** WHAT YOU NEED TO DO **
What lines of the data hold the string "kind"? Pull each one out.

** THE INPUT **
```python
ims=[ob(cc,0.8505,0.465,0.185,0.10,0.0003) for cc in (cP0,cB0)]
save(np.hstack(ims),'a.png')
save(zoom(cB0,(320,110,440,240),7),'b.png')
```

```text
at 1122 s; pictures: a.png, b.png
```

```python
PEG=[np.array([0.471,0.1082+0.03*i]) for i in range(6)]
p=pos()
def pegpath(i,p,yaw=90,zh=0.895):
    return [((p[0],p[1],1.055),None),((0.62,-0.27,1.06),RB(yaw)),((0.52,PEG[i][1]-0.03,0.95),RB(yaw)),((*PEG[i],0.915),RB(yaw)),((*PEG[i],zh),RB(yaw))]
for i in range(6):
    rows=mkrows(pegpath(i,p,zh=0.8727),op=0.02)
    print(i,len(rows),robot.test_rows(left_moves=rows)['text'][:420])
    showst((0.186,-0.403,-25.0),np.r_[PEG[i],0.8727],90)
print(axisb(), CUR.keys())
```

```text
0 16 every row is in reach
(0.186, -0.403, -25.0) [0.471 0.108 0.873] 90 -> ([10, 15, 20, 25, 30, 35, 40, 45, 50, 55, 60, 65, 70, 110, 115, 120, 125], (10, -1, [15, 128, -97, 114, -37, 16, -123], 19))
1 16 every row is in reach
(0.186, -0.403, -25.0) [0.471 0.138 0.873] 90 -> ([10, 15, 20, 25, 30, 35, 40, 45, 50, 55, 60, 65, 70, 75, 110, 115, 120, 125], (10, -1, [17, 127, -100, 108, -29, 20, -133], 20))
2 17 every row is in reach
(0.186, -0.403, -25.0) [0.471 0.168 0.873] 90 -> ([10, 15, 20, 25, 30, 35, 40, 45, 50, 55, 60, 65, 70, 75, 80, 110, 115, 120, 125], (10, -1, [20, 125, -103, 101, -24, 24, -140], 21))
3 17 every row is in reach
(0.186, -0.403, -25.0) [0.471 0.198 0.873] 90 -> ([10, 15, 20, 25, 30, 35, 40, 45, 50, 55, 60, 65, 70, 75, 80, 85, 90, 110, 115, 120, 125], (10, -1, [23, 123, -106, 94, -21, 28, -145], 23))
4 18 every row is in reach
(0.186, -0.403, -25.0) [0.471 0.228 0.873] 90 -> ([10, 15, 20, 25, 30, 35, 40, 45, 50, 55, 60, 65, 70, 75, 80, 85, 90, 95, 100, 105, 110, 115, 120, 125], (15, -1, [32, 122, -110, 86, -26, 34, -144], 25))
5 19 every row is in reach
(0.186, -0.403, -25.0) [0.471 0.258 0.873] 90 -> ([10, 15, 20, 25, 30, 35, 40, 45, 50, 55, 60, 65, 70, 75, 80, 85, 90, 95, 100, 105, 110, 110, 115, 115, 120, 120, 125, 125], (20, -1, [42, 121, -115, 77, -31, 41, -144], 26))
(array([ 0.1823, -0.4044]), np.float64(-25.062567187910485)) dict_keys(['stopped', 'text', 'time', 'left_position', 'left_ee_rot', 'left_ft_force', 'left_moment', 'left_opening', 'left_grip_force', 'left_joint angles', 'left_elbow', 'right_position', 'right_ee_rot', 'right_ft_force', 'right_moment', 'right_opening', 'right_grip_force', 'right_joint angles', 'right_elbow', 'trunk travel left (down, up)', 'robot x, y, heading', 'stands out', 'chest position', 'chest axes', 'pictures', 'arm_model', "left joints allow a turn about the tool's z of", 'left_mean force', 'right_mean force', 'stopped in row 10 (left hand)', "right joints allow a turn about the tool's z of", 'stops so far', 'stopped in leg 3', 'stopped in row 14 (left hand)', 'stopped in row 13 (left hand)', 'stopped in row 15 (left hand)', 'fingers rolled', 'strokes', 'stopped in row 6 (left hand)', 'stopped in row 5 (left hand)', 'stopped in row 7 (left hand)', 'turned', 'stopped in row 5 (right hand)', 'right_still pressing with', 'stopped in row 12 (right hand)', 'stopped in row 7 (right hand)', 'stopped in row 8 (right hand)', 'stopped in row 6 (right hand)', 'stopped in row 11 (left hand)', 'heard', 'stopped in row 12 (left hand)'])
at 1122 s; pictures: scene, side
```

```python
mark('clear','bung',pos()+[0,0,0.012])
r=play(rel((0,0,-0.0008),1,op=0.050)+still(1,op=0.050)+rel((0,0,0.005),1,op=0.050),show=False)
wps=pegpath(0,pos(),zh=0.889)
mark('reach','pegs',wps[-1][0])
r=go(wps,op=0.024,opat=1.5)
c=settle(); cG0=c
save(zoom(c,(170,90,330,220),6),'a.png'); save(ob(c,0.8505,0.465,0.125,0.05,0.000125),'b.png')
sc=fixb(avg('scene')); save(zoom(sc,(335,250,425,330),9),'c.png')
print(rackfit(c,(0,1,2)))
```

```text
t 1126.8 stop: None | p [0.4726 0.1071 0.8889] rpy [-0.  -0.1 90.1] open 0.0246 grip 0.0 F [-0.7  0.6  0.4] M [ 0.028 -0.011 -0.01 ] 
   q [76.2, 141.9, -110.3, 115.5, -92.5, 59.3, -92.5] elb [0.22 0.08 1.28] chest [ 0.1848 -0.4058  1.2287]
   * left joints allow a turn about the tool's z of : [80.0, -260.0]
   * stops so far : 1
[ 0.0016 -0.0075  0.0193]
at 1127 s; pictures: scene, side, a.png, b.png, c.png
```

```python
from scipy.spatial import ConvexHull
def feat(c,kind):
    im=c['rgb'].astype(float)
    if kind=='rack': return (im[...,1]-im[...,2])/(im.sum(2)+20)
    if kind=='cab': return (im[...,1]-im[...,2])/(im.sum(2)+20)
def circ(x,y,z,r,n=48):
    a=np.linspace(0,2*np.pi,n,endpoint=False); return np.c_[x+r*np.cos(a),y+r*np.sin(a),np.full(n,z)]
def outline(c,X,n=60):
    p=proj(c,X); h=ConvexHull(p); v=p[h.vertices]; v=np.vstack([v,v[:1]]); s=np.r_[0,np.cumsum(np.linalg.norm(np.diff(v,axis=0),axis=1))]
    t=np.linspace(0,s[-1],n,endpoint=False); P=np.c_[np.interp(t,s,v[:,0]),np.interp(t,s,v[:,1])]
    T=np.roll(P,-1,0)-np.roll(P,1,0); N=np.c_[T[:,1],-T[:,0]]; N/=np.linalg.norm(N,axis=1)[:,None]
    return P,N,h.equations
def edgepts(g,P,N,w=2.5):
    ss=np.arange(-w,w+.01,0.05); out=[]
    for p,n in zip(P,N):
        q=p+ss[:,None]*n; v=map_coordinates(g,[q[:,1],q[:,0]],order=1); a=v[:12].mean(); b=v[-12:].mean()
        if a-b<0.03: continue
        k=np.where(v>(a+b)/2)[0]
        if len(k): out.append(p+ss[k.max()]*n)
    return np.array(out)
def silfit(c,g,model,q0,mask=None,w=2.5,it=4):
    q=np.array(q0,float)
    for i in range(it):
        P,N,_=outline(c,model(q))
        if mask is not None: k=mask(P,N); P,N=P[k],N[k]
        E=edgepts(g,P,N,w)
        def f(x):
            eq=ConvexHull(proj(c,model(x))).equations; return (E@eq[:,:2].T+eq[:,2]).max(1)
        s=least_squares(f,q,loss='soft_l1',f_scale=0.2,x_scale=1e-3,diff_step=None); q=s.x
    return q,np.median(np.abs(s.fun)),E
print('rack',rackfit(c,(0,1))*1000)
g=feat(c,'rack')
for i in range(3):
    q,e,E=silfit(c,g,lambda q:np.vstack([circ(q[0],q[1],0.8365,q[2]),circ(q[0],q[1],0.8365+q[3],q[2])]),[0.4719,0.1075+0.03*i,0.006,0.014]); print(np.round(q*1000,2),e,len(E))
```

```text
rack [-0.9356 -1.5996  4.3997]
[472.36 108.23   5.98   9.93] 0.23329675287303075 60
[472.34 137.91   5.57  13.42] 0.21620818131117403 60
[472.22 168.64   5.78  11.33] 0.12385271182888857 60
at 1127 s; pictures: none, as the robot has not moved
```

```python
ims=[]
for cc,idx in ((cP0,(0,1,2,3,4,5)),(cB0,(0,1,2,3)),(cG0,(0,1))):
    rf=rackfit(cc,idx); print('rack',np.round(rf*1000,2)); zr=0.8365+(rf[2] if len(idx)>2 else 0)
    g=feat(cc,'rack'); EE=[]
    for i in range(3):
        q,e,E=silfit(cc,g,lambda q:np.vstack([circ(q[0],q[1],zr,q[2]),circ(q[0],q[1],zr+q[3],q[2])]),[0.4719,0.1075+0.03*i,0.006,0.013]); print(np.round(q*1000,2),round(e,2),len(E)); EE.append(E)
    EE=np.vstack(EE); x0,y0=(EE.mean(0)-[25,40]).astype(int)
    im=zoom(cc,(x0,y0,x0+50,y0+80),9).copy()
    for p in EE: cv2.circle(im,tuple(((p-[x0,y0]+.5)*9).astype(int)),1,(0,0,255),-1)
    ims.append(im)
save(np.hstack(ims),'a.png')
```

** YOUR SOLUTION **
def feat(c,kind):
    if kind=='rack': return (im[...,1]-im[...,2])/(im.sum(2)+20)
    if kind=='cab': return (im[...,1]-im[...,2])/(im.sum(2)+20)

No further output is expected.